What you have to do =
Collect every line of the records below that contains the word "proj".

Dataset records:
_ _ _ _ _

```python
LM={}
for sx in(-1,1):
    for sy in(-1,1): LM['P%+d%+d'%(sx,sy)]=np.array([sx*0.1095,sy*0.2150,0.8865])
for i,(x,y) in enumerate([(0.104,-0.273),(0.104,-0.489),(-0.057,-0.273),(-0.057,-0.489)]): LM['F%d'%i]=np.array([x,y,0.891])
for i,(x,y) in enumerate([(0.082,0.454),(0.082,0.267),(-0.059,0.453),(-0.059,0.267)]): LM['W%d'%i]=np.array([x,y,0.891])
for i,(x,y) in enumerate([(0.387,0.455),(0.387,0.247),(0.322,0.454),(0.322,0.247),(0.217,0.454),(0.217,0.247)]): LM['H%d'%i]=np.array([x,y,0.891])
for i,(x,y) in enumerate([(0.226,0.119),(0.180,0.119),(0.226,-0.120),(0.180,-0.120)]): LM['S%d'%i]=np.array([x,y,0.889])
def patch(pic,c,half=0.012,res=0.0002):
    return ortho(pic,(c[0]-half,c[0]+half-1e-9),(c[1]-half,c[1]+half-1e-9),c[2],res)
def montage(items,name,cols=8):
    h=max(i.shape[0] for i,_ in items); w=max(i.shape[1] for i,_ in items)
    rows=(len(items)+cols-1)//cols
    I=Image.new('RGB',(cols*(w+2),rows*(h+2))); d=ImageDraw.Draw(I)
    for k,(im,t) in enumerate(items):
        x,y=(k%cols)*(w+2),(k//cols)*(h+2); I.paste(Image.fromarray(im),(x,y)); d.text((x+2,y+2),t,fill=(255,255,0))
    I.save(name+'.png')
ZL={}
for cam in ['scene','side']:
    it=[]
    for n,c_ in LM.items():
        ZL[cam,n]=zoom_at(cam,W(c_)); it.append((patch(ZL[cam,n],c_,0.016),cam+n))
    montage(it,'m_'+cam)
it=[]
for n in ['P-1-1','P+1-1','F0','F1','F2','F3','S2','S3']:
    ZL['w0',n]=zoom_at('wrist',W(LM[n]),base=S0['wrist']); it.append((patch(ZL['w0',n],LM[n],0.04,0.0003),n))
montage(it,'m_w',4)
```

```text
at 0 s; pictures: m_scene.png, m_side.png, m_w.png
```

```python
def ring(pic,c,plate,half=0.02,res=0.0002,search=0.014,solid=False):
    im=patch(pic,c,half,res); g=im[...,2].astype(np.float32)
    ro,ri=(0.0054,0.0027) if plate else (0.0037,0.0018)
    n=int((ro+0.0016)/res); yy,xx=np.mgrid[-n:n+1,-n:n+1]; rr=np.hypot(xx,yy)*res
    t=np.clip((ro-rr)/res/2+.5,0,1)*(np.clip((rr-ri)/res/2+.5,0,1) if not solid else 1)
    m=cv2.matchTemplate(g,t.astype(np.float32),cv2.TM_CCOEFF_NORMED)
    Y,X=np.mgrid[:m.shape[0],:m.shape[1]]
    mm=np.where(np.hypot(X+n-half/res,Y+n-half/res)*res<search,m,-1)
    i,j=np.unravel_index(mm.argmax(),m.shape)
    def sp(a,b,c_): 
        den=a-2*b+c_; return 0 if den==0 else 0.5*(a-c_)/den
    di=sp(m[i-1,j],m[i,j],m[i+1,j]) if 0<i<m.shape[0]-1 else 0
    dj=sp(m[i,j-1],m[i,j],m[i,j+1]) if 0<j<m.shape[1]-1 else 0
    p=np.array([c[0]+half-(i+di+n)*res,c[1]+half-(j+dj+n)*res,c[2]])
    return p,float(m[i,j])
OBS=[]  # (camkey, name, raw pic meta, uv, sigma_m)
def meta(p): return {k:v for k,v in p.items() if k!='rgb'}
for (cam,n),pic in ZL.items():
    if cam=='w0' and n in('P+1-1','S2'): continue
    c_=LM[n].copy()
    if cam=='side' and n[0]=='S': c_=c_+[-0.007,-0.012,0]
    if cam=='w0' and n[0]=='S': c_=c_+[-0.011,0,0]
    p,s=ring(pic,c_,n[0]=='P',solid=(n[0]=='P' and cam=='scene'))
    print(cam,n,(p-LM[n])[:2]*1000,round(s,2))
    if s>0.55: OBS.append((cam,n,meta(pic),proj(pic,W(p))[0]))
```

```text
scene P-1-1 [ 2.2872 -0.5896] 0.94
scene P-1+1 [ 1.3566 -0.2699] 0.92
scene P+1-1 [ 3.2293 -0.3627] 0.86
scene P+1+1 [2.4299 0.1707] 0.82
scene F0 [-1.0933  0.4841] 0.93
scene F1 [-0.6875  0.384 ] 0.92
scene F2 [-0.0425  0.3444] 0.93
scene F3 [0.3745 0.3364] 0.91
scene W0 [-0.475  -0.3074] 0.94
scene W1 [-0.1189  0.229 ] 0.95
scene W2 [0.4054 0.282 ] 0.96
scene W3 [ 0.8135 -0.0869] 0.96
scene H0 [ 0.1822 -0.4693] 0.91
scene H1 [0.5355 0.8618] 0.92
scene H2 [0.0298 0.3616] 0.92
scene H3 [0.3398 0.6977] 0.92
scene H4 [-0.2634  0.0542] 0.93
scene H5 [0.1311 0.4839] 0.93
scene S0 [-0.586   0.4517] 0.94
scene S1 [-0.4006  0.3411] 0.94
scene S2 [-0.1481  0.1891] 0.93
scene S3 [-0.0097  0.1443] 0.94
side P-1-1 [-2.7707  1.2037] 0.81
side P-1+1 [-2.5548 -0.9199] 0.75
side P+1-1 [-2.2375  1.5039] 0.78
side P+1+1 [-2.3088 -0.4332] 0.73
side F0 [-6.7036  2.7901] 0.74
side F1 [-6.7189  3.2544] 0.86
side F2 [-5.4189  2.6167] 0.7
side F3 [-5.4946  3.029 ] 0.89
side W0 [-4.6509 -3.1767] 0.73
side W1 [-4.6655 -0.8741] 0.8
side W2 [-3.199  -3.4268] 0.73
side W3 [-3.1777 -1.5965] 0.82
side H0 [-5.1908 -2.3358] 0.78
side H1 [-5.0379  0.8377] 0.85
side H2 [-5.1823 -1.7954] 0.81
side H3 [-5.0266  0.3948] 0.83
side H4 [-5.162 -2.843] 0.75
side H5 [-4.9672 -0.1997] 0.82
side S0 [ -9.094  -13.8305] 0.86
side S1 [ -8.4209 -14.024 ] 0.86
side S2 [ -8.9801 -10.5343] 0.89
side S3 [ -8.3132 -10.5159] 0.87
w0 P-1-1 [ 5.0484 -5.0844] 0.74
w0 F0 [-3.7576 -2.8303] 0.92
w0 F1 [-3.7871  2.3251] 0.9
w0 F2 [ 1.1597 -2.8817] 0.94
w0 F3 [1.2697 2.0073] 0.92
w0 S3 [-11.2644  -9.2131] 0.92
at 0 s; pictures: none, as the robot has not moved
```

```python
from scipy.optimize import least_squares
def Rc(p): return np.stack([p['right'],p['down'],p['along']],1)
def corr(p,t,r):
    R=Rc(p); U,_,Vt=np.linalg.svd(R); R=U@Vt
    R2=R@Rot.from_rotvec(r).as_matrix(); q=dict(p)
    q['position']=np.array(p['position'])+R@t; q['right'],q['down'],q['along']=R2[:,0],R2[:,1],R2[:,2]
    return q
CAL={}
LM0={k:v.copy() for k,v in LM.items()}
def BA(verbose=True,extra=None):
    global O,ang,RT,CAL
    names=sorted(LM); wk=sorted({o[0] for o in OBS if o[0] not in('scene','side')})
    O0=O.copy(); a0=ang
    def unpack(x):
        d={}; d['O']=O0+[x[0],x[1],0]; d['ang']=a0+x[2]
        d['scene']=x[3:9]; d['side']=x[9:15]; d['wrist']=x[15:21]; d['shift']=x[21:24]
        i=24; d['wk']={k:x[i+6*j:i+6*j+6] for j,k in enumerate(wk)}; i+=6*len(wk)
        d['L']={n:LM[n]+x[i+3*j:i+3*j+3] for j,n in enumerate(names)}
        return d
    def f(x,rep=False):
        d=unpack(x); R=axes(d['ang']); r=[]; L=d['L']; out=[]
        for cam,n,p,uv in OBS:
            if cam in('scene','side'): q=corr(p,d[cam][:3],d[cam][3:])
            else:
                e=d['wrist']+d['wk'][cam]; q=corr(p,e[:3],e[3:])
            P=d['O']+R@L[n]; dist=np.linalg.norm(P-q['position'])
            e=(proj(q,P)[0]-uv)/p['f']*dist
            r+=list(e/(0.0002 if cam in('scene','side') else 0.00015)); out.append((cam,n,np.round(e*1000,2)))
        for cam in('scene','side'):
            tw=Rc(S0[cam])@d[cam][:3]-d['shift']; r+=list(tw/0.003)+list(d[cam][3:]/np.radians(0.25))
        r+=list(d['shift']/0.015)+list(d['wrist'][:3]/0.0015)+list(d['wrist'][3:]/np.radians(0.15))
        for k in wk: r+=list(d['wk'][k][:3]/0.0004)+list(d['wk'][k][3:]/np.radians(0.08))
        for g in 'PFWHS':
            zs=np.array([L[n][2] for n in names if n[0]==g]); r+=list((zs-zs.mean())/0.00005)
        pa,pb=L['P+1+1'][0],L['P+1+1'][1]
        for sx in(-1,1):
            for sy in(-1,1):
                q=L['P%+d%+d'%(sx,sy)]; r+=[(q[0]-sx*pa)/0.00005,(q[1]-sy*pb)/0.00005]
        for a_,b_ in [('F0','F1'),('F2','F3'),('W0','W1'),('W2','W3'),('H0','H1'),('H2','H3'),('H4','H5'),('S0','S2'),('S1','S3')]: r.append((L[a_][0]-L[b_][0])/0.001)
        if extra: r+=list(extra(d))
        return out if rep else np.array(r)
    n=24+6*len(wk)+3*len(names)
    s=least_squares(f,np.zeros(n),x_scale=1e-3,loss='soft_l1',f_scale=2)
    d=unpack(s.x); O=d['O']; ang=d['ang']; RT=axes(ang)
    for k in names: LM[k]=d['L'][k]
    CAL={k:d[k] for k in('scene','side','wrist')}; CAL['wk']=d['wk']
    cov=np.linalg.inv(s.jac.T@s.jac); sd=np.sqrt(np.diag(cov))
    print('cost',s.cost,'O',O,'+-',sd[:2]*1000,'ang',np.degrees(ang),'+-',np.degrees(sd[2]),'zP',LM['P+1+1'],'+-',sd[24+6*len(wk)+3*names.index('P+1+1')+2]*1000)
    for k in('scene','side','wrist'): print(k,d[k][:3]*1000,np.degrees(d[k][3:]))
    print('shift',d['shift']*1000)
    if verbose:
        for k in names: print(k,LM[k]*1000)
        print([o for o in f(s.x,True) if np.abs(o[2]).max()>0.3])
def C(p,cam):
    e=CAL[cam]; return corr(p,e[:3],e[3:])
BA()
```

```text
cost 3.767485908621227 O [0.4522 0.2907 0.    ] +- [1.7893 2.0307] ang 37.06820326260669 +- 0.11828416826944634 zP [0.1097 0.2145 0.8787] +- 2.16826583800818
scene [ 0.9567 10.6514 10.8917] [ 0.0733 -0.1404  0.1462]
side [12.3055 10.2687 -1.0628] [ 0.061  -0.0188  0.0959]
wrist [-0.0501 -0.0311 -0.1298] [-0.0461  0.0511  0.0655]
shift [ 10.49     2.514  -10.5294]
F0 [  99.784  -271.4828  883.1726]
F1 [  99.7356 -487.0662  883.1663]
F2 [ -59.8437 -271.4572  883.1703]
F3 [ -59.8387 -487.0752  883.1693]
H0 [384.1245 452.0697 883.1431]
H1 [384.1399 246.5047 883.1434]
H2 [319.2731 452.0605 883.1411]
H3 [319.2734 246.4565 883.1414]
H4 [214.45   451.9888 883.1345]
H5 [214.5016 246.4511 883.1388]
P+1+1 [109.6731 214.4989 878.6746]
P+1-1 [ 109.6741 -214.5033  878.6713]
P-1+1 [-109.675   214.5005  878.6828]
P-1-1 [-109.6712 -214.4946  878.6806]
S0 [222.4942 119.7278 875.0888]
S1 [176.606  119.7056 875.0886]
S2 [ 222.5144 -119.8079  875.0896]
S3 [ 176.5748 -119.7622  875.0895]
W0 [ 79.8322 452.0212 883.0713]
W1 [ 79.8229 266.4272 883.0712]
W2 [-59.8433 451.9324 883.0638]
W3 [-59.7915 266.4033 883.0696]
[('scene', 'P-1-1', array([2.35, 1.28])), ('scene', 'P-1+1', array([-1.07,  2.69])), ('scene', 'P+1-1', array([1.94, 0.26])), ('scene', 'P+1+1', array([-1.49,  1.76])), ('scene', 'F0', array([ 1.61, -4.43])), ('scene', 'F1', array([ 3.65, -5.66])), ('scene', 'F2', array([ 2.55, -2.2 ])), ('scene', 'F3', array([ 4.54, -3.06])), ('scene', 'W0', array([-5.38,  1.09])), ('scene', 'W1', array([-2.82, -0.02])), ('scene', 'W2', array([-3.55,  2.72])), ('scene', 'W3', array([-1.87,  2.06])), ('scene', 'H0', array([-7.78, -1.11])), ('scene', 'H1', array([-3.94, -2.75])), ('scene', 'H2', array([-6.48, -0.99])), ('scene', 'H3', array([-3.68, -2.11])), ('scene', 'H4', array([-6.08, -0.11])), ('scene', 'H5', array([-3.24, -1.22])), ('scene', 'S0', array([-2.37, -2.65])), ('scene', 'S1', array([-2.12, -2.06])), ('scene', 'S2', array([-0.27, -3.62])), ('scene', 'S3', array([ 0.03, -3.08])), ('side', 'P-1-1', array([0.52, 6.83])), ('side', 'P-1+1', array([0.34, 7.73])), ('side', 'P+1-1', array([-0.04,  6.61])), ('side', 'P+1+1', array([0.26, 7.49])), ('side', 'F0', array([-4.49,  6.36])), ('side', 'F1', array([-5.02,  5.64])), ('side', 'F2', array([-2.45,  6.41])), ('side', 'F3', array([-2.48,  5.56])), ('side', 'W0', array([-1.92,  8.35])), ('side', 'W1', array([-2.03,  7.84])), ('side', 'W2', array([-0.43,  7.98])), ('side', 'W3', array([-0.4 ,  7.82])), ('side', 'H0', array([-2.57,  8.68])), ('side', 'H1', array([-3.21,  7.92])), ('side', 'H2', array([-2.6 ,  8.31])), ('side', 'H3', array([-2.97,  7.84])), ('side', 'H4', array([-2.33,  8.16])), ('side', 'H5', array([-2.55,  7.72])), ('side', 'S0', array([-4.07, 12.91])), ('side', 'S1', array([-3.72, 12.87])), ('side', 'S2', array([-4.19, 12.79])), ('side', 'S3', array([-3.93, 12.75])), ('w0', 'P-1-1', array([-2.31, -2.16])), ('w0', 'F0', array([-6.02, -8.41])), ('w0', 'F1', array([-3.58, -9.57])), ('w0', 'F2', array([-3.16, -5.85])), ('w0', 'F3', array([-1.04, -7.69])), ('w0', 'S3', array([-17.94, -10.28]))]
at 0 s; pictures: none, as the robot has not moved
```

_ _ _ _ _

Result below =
    if s>0.55: OBS.append((cam,n,meta(pic),proj(pic,W(p))[0]))
            e=(proj(q,P)[0]-uv)/p['f']*dist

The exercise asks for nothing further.